Has the applicant complied with the procedure set out in Orders 45 and 52 of the Rules of the Supreme Court of England, and which is restated in Awadhi -vs- Marumbu and Ingolo -vs- Kenya Sugar Board and others? It would appear that the applicant has not complied with the procedure. The applicant did not file a Chamber Summons seeking leave to bring contempt proceeding. No notice was given to the Registrar of the High Court. No leave was obtained before the filing of the substantive Motion. Secondly, the order alleged to have been breached was never served personally on the respondent as required. The record talks of service on his lawyers, but such service is not personal service the person alleged to have breached the order.

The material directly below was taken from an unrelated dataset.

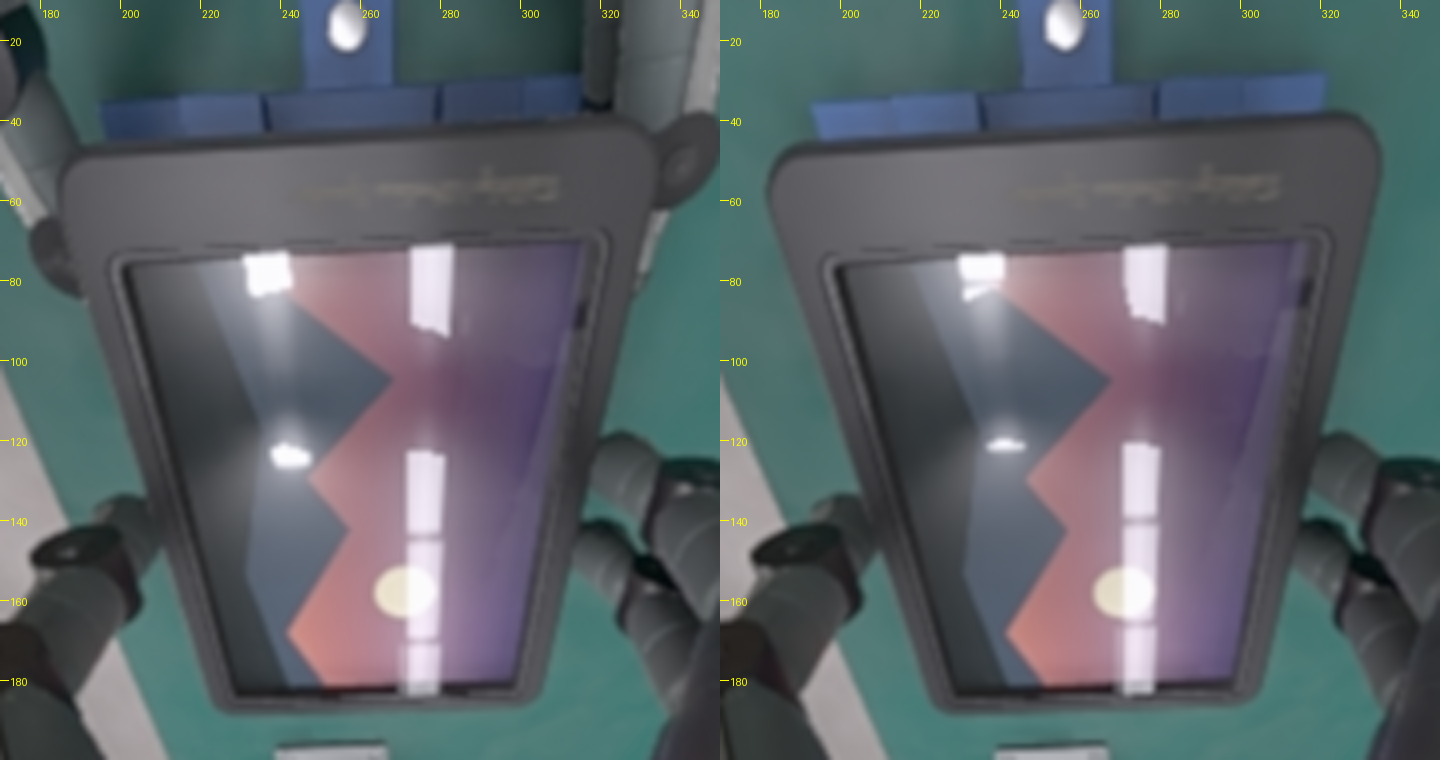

Thirdly, the Motion does not indicate the exact dates when the alleged acts of disobedience were committed.  This is important taking into account that the order was only valid from the 8th May 2012 when it was made and the 20th June 2012 when it lapsed after the court failed to extend it. The order made on 8th May 2012 states:

“(3) Interim orders in terms of prayer 2 are hereby granted to last until the hearing date which shall be taken at the registry within 14 days”.

The hearing date was fixed on 18th May 2012 for 20th June 2012. The interim orders were to last till 20th June 2012 when the matter was to be heard. The orders ought to have been extended on 20th July 2012. They were not, so they elapsed.

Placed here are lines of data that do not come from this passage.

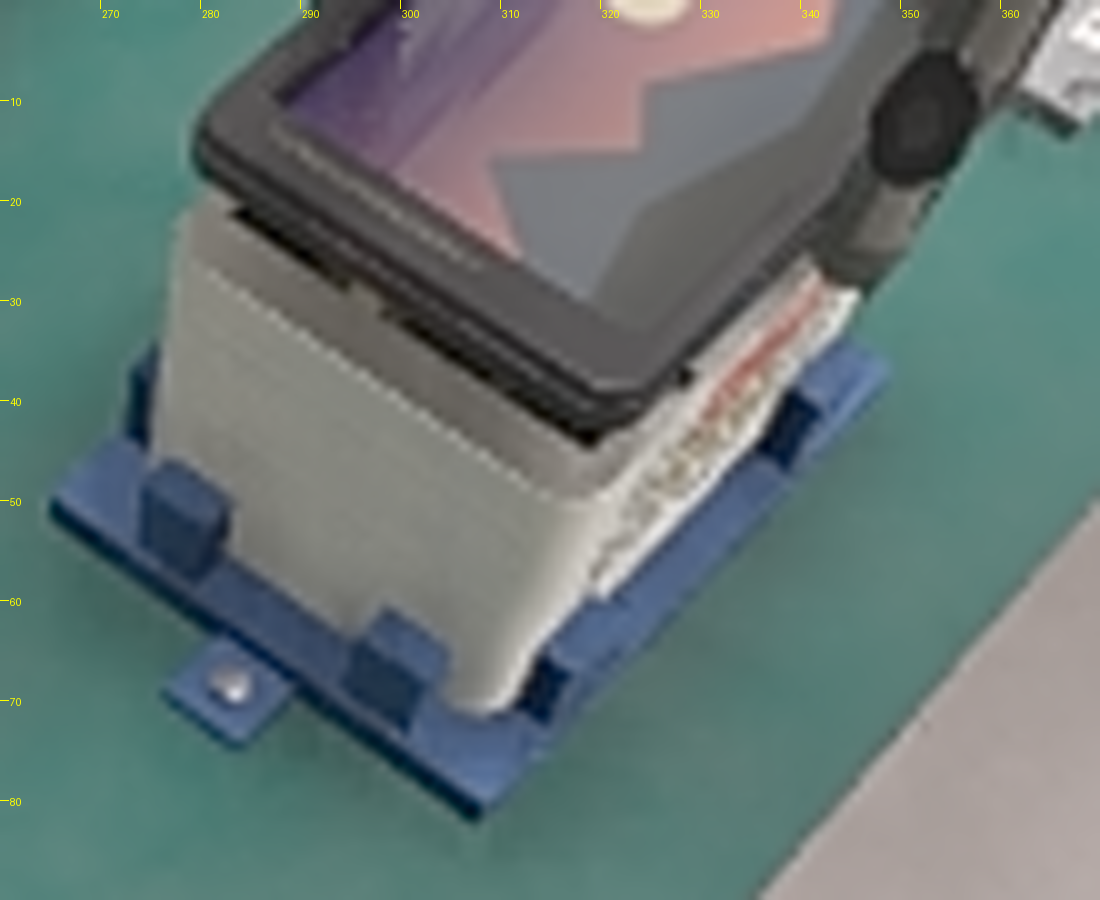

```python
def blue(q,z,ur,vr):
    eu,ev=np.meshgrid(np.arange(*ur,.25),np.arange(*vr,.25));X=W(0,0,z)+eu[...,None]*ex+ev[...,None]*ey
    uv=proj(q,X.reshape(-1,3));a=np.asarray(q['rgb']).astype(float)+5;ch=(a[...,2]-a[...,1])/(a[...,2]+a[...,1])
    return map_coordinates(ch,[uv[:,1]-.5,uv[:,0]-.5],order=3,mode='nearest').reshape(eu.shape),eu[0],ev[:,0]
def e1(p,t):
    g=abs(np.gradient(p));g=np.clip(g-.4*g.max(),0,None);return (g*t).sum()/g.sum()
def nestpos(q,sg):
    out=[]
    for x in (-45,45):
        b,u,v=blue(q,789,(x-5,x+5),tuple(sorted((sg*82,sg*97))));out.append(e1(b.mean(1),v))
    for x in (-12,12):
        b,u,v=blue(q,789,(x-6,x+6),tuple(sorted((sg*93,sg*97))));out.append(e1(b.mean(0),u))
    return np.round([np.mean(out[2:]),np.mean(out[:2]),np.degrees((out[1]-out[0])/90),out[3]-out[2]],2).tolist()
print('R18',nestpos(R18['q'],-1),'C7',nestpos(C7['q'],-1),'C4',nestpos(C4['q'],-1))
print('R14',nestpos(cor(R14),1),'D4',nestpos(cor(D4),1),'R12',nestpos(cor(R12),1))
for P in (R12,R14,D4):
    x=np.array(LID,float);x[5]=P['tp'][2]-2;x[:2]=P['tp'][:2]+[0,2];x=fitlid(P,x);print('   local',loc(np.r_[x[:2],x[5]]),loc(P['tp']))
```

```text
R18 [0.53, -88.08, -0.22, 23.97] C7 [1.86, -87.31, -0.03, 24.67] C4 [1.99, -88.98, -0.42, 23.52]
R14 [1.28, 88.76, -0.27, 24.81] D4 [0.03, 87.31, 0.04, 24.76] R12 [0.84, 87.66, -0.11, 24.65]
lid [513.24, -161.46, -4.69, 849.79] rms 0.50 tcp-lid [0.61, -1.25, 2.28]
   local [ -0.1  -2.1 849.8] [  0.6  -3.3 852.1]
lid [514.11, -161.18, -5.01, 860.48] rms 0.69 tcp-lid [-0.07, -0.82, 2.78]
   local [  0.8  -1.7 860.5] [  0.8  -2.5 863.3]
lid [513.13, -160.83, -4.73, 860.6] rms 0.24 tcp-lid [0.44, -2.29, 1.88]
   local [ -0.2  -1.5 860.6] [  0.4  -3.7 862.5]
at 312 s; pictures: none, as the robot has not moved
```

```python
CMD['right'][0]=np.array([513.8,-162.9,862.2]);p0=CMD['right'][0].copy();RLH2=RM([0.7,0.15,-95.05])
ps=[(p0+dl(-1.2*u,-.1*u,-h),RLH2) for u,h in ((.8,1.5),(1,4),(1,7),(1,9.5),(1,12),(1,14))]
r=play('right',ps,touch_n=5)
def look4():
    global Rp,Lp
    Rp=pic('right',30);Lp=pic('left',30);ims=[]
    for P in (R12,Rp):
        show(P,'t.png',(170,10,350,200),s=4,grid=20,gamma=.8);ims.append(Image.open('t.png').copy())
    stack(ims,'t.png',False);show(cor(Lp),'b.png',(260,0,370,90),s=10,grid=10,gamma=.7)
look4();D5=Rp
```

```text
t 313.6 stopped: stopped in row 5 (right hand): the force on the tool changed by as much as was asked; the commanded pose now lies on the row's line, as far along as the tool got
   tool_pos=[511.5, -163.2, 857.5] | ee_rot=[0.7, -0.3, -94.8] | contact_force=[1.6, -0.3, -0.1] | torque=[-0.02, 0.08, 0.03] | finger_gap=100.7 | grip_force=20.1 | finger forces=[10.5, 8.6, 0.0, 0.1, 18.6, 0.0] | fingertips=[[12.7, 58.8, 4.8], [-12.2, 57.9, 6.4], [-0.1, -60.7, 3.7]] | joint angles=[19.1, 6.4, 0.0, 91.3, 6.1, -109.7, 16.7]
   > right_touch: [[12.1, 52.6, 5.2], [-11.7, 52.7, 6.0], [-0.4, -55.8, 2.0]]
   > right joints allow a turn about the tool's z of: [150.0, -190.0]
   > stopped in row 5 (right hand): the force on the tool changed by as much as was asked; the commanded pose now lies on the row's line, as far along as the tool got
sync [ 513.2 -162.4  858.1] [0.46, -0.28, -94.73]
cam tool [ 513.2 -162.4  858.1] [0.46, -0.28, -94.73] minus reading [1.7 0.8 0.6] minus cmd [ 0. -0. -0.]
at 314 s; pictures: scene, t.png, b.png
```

Forth, the order that was allegedly violated stated as follows when extracted:-

“ (3) That DANIEL MUNEI OLE KUPAI , PAUL POLOLET OLE KUPAI KURNTA and OLOISHURO OLE KUPAI as administrators of the estate of KULIENTA NASHERO OLE KUPAI through themselves, agents and/or servants or any other person be and are hereby temporarily restrained from subdividing, alienating, disposing of distributing, offering for sale or in any other way dealing with all that parcel of land known as LR No: KAJIADO/LORNGUSUA/3 forming part and parcel of the estate of the above named KULIENTA NASHERO OLE KOPAAI until the hearing date which shall be taken at the registry within 14 days.

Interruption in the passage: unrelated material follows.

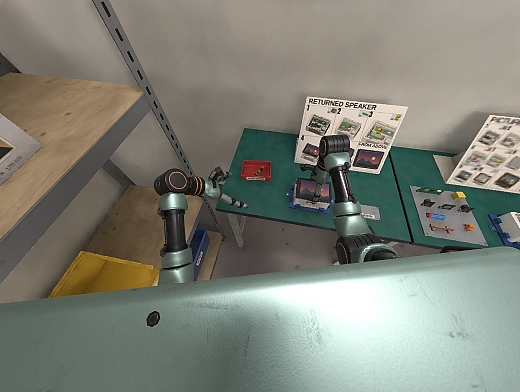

The Motion dated 18th october 2012 accuses the respondent of violating the order of 8th May 2012 by cutting/felling trees in the subject parcel of land. The question that arises is whether the felling or cutting down of trees are acts which violate the order of 8th May 2012. The acts restrained are:-subdividing, alienating, disposing of, distributing, offering for sale or in any other way dealing with the parcel of land in question. The “dealing with” must be read ejusdem generis with subdividing, alienating, disposing of, distributing and offering for sale. It must be an act relating to the land itself, and not to things standing on the land. Clearly, the acts complained of do not amount to a violation of the order made on 8th May 2012.

I need not say more. The Motion dated 18th October 2012 is wholly misconceived and without merit. I hereby dismiss it. Costs of the application are awarded to the respondent.

DATED, SIGNED and DELIVERED at NAIROBI this 19th DAY OF April, 2013.